After four days and 15 ballots, and much trepidation, Kevin McCarthy was elected as the Speaker of the House of Representatives for the 118th Congress. It may be a pyrrhic victory for the California congressman who must make good on numerous concessions to the far-right wing of the Republican Party, including one that allows just one House Member to call for a motion to vacate the speaker’s chair. This may be particularly troublesome because it was Rep. Matt Gaetz who delivered the crucial vote at the urging of former President Donald Trump. It was no surprise that Speaker McCarthy’s first remarks were words of gratitude for Trump and Gaetz for his elevation to Speaker, which means he is operating with the Sword of Damocles hanging over his head with the impulsive Trump able to orchestrate his ouster on a whim.
McCarthy claimed the Speaker’s gavel in the early hours of Saturday morning. His first order of business on Monday was to pass a package of rules that will determine how the House operates during the 118th Congress. In that rules package are stipulations that a decision on the debt ceiling will depend on cuts to entitlement programs—meaning Medicare and Social Security. Expect the fringe element to push for reduced spending for the Affordable Care Act. President Biden has stated he will not negotiate away social spending for vulnerable populations. Conservative Republicans were aghast at the notion that defense spending may be cut, which could mean a reduction in support for the Ukrainian army. A standoff and failure to lift the debt ceiling would bring the government to a grinding halt. The debt ceiling covers prior obligations, and failure to raise it could diminish the nation’s credit standing.
A significant focus of the Republican’s agenda in the new Congress is to “provide oversight on the Biden Administration,” which includes his son Hunter Biden who is not an employee of the White House staff or federal government. Hunter Biden has been on the Republicans’ hitlist going back to 2019 when Donald Trump attempted to coerce Ukrainian President Volodymyr Zelensky into supporting a Rudy Giuliani probe of Hunter Biden. This led to Trump’s first impeachment. Republicans vow to “investigate the investigators,” which means spending millions of dollars of taxpayer money to look into the Department of Justice and FBI probes into the events of January 6, 2021, and Trump’s sequestering top secret documents at his club in Mar-a-Lago. The plan is to damage President Biden as much as possible leading up to the 2024 elections, ala Hillary Clinton and Benghazi.
The nation dodged a bullet during the 2022 midterm elections when Democrats were able to blunt an expected “red wave” election that would have delivered the Senate to Republicans along with the House.
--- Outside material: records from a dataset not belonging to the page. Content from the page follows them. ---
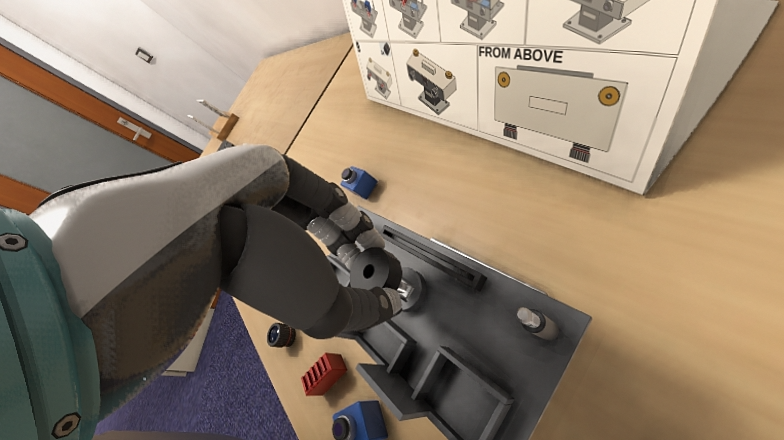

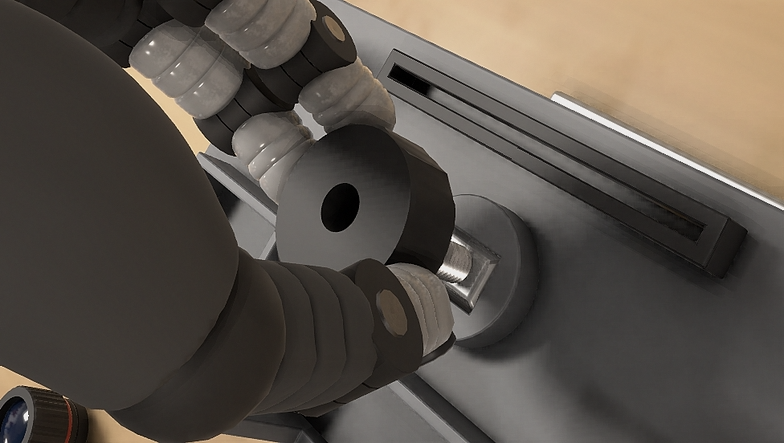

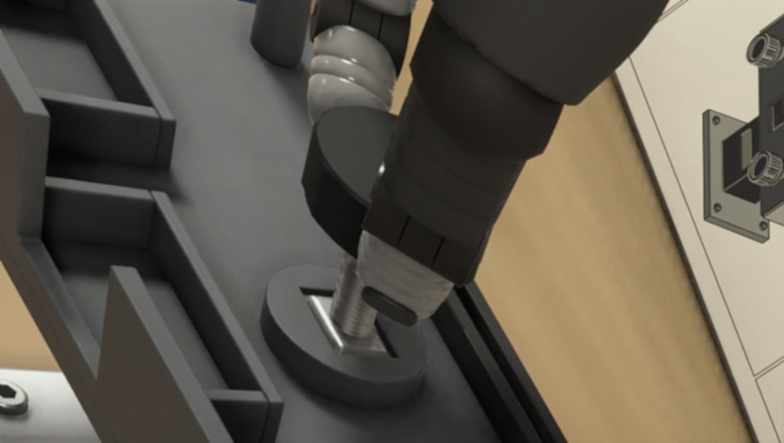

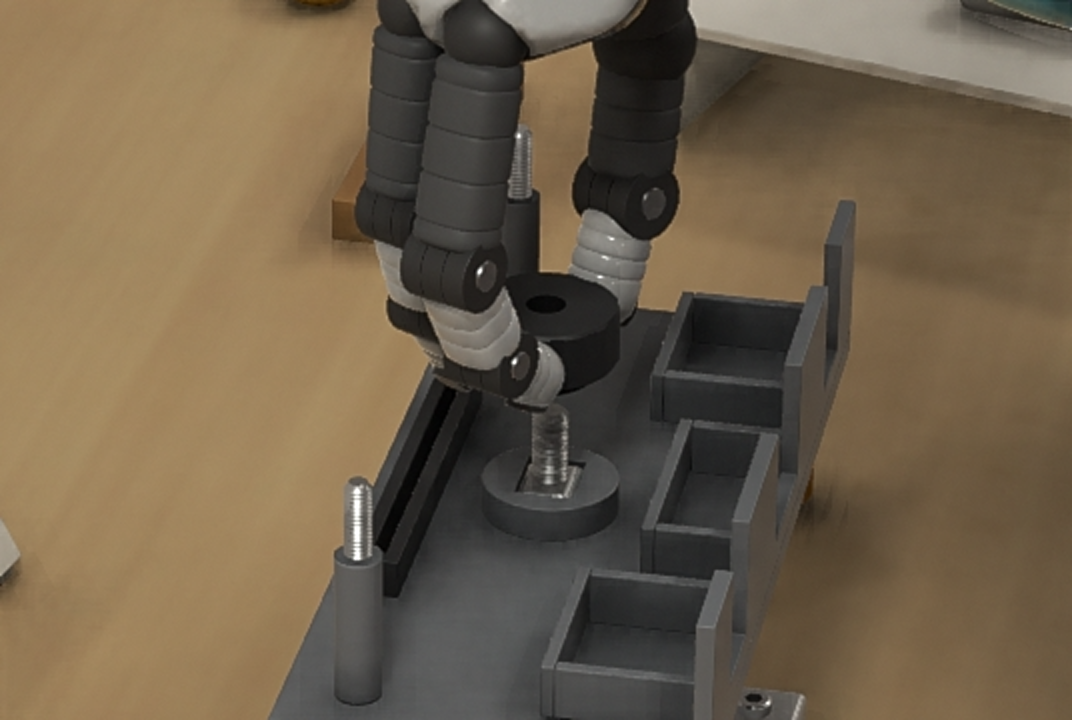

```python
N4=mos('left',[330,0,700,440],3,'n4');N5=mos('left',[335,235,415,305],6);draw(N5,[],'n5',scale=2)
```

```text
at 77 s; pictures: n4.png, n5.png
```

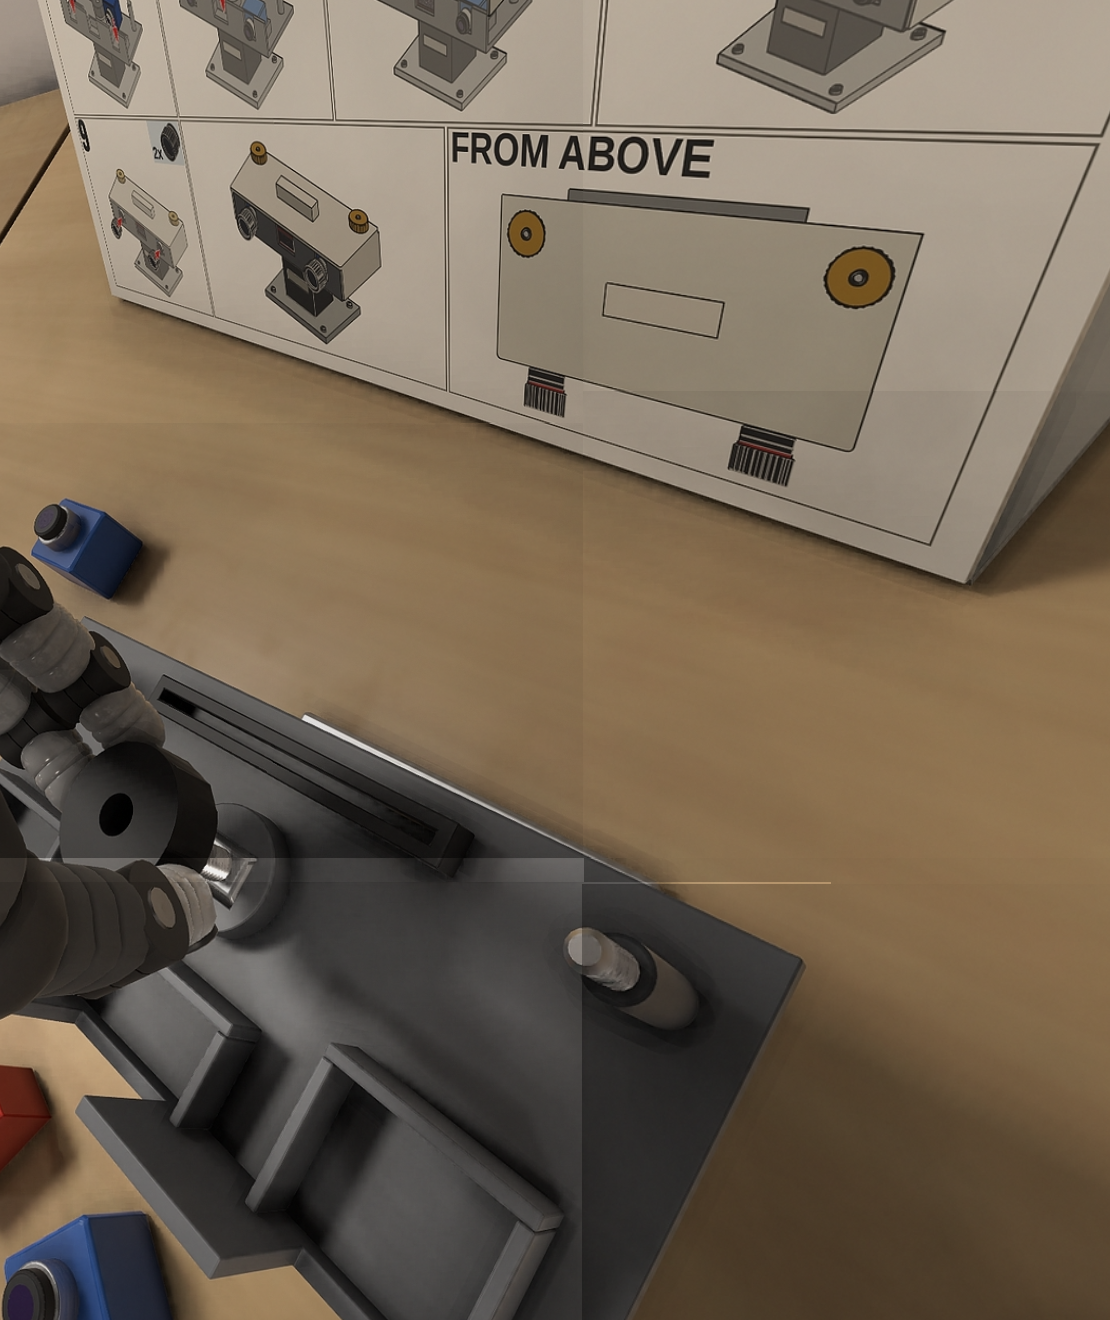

With Democrats controlling the Senate, House Republicans will pass damaging legislation that will die in the Senate and never reach the President’s desk for signature. There will be much bluster coming from Republicans in the House, but President Biden’s agenda will move forward and have positive effects on struggling families. Expect nothing from Republicans that will address the many critical problems confronting the United States. Their mission is to neuter the federal government.
Another development that may not have garnered much attention last week during the speaker elections was the announcement by Sen. Debbie Stabenow of Michigan that she will not run for reelection in 2024, ending a career that spanned more than two decades. She made history in 2000 when she was elected as the first woman to hold a U.S. Senate seat representing Michigan. She received her M.S.W. from Michigan State University in 1975. With her departure, the number of social work Members of Congress is dwindling. When I arrived on the Hill in 2010, there were a dozen social workers in the House and Senate. With the recent departure of Rep. Karen Bass, now mayor of Los Angeles, there will be four social workers in the 118th Congress. We must increase efforts to get more social workers on the Hill.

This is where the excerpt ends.